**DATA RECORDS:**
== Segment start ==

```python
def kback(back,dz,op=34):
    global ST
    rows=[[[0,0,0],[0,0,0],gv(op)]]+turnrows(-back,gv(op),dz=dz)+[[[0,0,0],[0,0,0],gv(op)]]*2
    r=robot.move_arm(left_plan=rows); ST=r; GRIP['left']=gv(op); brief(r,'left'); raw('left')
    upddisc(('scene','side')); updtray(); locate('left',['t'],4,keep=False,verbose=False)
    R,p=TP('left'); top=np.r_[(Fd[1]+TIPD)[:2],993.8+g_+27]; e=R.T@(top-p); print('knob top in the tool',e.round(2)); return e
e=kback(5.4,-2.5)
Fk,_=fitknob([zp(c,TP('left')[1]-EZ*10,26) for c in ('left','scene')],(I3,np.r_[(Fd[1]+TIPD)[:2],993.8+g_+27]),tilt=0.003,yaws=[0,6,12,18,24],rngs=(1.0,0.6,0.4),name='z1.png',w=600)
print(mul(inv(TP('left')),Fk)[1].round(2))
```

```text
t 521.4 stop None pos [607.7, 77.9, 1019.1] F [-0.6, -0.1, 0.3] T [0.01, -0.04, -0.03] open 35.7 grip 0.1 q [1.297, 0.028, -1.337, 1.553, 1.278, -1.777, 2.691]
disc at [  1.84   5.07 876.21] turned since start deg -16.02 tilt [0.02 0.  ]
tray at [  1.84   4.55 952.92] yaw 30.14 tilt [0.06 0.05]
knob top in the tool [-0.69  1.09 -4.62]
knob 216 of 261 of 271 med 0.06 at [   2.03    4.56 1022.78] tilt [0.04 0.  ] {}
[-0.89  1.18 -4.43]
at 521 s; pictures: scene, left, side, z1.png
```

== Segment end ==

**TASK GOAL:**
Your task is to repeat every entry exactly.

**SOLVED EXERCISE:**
```python
def kback(back,dz,op=34):
    global ST
    rows=[[[0,0,0],[0,0,0],gv(op)]]+turnrows(-back,gv(op),dz=dz)+[[[0,0,0],[0,0,0],gv(op)]]*2
    r=robot.move_arm(left_plan=rows); ST=r; GRIP['left']=gv(op); brief(r,'left'); raw('left')
    upddisc(('scene','side')); updtray(); locate('left',['t'],4,keep=False,verbose=False)
    R,p=TP('left'); top=np.r_[(Fd[1]+TIPD)[:2],993.8+g_+27]; e=R.T@(top-p); print('knob top in the tool',e.round(2)); return e
e=kback(5.4,-2.5)
Fk,_=fitknob([zp(c,TP('left')[1]-EZ*10,26) for c in ('left','scene')],(I3,np.r_[(Fd[1]+TIPD)[:2],993.8+g_+27]),tilt=0.003,yaws=[0,6,12,18,24],rngs=(1.0,0.6,0.4),name='z1.png',w=600)
print(mul(inv(TP('left')),Fk)[1].round(2))
```

```text
t 521.4 stop None pos [607.7, 77.9, 1019.1] F [-0.6, -0.1, 0.3] T [0.01, -0.04, -0.03] open 35.7 grip 0.1 q [1.297, 0.028, -1.337, 1.553, 1.278, -1.777, 2.691]
disc at [  1.84   5.07 876.21] turned since start deg -16.02 tilt [0.02 0.  ]
tray at [  1.84   4.55 952.92] yaw 30.14 tilt [0.06 0.05]
knob top in the tool [-0.69  1.09 -4.62]
knob 216 of 261 of 271 med 0.06 at [   2.03    4.56 1022.78] tilt [0.04 0.  ] {}
[-0.89  1.18 -4.43]
at 521 s; pictures: scene, left, side, z1.png
```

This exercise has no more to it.